Сын Пролётной Утки - Валерий Дмитриевич Поволяев
Хозяин шел впереди, как и положено ходить хозяину, – чуть набычившись, наклонив лобастую голову, будто в лицо ему дул ветер, сбив тело в большой угловатый комок мускулов.
Когда мы появились в сквере в следующий раз, милиционеры по-прежнему находились там, будто никуда не исчезали, они, похоже, вообще надежно прописались среди кустов и деревьев, обосновались там со всеми удобствами, на прикрытой акатником полянке даже разложили надувные матрасы, входившие тогда в моду у купальщиков. В схоронке своей они просидели полторы недели, но раскрыть преступление так и не смогли. Вино таинственным образом продолжало исчезать из ларька.

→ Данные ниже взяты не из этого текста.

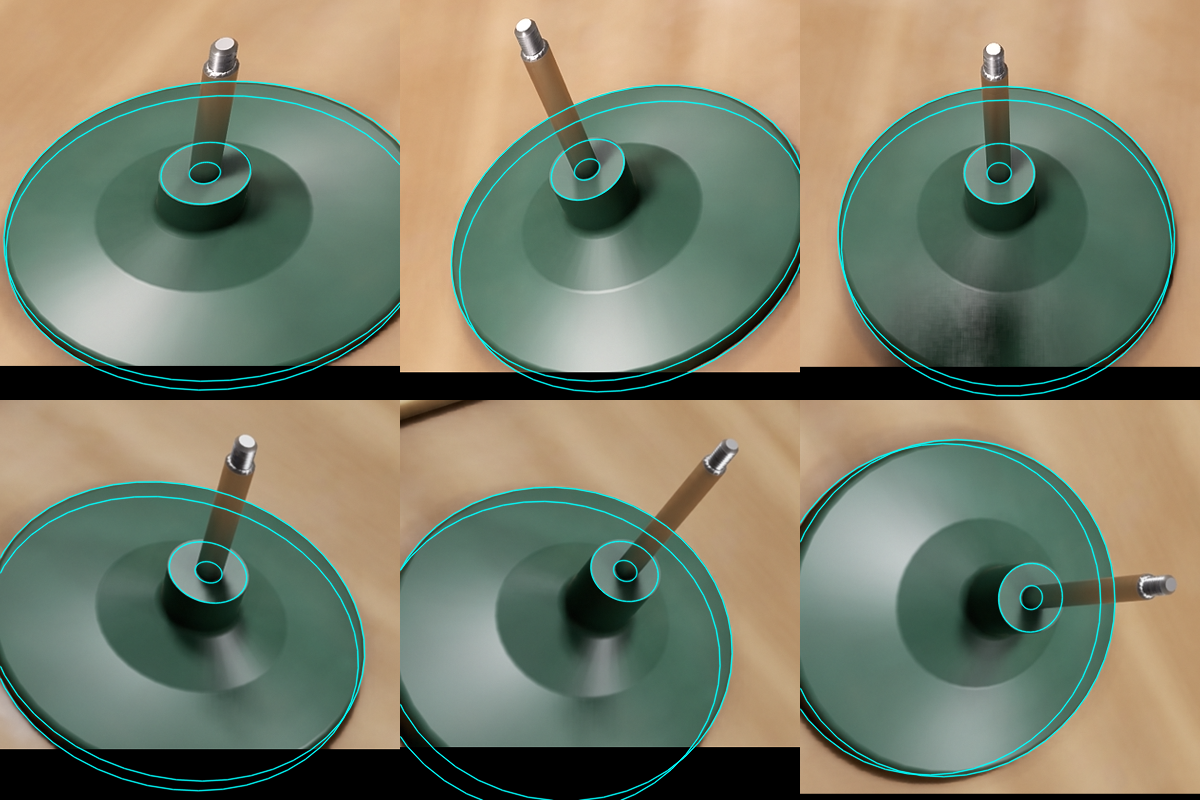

Так продолжалось до тех пор, пока к милиционерам не приехал знаменитый дядя Володя Чванов – в прошлом марьинорощинский сыщик. Дядя Володя был тяжело ранен на фронте, списан из армии подчистую, но без разных боевых приключений уже обходиться не мог и в сорок третьем году начал работать в Марьиной Роще помощником оперуполномоченного… В общем, повидал он тут много чего интересного.
Марьину Рощу не забывал и в пору, когда был уже полковником, лучшим милицейским следователем и раскрыл крупного серийного убийцу, ставшего известным всей Москве под кличкой Мосгаз. Мосгазом оказался довольно популярный актер, хохмач-армянин по фамилии Ионесян. Лет через двадцать после наших с Каминским походов в пивные шалманы Марьиной Рощи я познакомился и подружился с дядей Володей. Настолько крепко подружился, что дал ему, пишущему человеку, и очень недурно, между прочим, пишущему, рекомендацию в Союз писателей. И он стал членом СП…
Дядя Володя осмотрел ларек со всех четырех сторон, исследовал плоскую, как футбольное поле, крышу, не нашел на ней ни одной царапины, затем заглянул под ларек, стоявший на четырех бетонных пеньках. Под ларьком также ничего не было, только видна была решетка для стока дождевой воды. Дядя Володя усмехнулся хитро, будто сунул в карман рубль, а при следующем заходе в эту нужную часть одежды обнаружил вместо рубля трешку.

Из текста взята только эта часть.